Issue in 3.0 snippet

Issue in 3.0 snippet

Old forum URL: forums.lhotka.net/forums/t/3059.aspx


RockoWPB posted on Wednesday, June 20, 2007

I am a new user to CSLA and on top of that reletively new to WPF(who isn't). In trying to get my first VB root BO up and running I ran into a problem I couldn't figure out for quite a while. The problem is in the "Define a CSLA property" snippet.

Private mDescription As String
Public Property Description() As String
......
Set(ByVal value As String)
      CanWriteProperty(True)
      If Not mDescription.Equals(value) Then
            mDescription = value
            PropertyHasChanged()
      End If
End Set
End Property

The blue line is the problem. Since the field mDescription hasn't been initialized it is still equal to nothing. Because of this the Equals method doesn't run and the statements inside the if never run either. So the mDescription field never gets updated and PropertyHasChanged never gets called.

I noticed in the book that the line reads like this "If mDescription <> value then" which works fine. I don't know if its a CSLA 3.0 or a VB issue or what, but it took me a few hours to figure it out. If the field is initialized it also works fine. But us VB programmers aren't used to initilizing a string field to "".

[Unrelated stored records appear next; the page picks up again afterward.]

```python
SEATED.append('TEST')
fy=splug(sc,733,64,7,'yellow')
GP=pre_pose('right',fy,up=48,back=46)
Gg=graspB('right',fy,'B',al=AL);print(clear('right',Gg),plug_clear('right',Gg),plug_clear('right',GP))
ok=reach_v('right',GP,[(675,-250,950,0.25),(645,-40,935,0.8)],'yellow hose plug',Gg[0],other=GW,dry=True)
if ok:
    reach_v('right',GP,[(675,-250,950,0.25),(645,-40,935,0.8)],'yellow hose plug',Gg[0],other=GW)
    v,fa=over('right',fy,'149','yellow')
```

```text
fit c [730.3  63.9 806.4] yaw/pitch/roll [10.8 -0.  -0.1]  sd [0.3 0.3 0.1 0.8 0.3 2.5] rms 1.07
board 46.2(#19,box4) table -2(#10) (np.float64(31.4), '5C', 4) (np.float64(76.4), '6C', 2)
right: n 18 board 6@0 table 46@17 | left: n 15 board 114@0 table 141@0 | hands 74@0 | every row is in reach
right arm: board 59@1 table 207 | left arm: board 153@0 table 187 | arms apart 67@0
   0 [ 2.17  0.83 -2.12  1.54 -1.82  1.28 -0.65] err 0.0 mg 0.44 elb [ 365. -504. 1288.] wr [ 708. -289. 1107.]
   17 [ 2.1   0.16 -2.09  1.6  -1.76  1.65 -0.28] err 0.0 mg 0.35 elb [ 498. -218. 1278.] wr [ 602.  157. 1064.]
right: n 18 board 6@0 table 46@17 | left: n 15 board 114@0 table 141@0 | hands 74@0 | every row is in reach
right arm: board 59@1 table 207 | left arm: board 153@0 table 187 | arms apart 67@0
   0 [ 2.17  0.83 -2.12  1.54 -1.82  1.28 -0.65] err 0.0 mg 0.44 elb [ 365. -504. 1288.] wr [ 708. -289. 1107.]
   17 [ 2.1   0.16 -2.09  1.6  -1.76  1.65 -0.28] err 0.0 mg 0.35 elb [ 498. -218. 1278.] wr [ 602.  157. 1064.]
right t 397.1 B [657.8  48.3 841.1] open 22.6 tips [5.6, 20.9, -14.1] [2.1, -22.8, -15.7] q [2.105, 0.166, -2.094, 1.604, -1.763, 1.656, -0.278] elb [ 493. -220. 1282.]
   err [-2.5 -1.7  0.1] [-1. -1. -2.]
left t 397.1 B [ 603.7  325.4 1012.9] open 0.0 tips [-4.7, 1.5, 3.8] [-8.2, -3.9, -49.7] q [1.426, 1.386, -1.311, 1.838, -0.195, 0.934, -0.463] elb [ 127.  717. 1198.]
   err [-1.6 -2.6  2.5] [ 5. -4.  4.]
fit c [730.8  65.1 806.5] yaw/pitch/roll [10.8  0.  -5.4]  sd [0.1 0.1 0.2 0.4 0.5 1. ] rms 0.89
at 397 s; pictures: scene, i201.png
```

Hope this helps any newbies like me.

RockoWPB

RockfordLhotka replied on Wednesday, June 20, 2007

Thanks for pointing that out! I fixed ProjectTracker recently, but need to fix the snippet too.

Q Johnson replied on Wednesday, June 20, 2007

Why not just give it an initial value in the declaration?  My understanding is that this was a required technique for all BusinessBase objects.  So just use:

Private mDescription As String = ""

or

Private mDescription As String = String.Empty

RockfordLhotka replied on Wednesday, June 20, 2007

That is a partial solution, unfortunately both ASP.NET and WPF can (and do sometimes) replace an empty string with null…

 

Normally in VB this is a non-issue, because if you use the VB runtime’s string functions they automatically treat null/Nothing like “”. However, the .Equals() method, and other .NET runtime methods, aren’t so understanding.

 

Another solution is to avoid using .Equals() and instead use the <> operator – because then you are back to normal VB behavior and the null value is a non-issue.